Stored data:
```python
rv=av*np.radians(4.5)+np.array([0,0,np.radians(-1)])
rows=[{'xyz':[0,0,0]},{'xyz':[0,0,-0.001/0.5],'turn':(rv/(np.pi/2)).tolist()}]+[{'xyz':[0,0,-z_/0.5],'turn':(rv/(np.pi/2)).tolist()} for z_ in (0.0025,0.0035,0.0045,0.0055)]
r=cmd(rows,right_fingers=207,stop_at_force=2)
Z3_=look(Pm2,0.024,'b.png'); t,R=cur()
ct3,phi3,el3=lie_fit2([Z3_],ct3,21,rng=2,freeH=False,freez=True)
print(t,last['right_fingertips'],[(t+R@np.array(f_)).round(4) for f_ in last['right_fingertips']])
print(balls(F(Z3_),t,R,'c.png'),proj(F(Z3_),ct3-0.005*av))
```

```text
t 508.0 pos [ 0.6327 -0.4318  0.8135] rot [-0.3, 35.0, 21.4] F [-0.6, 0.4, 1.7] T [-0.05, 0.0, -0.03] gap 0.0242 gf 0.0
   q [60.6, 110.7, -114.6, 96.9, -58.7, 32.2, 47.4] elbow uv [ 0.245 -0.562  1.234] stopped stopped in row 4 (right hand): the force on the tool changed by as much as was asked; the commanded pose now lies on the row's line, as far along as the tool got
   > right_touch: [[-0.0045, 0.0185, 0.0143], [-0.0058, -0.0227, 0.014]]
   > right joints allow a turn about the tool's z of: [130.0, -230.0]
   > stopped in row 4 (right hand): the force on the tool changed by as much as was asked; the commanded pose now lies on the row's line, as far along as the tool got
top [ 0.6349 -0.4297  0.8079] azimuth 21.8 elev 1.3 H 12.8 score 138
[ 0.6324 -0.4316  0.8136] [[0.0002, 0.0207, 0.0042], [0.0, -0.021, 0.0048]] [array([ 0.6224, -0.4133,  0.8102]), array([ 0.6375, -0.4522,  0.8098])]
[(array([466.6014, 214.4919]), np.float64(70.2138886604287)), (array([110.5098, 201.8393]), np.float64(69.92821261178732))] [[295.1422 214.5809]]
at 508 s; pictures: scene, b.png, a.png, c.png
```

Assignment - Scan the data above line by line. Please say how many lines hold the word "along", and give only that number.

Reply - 2